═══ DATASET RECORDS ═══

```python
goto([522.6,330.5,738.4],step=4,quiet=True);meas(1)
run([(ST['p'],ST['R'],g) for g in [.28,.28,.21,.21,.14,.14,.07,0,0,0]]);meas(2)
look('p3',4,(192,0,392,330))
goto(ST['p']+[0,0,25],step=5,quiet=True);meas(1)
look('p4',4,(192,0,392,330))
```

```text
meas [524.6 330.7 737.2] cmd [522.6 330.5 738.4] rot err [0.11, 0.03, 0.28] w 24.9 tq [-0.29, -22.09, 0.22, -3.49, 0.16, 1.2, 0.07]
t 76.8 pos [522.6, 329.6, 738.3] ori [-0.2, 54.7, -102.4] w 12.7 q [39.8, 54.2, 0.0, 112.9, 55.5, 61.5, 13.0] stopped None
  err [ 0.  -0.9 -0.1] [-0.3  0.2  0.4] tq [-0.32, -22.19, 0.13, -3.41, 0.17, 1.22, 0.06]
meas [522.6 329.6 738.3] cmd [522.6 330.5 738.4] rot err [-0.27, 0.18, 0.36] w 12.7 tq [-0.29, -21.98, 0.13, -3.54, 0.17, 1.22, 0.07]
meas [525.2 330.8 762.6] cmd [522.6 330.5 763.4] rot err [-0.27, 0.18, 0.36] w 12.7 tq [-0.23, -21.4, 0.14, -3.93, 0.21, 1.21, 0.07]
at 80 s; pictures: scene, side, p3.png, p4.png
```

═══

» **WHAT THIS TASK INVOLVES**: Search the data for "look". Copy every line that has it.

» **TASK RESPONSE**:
look('p3',4,(192,0,392,330))
look('p4',4,(192,0,392,330))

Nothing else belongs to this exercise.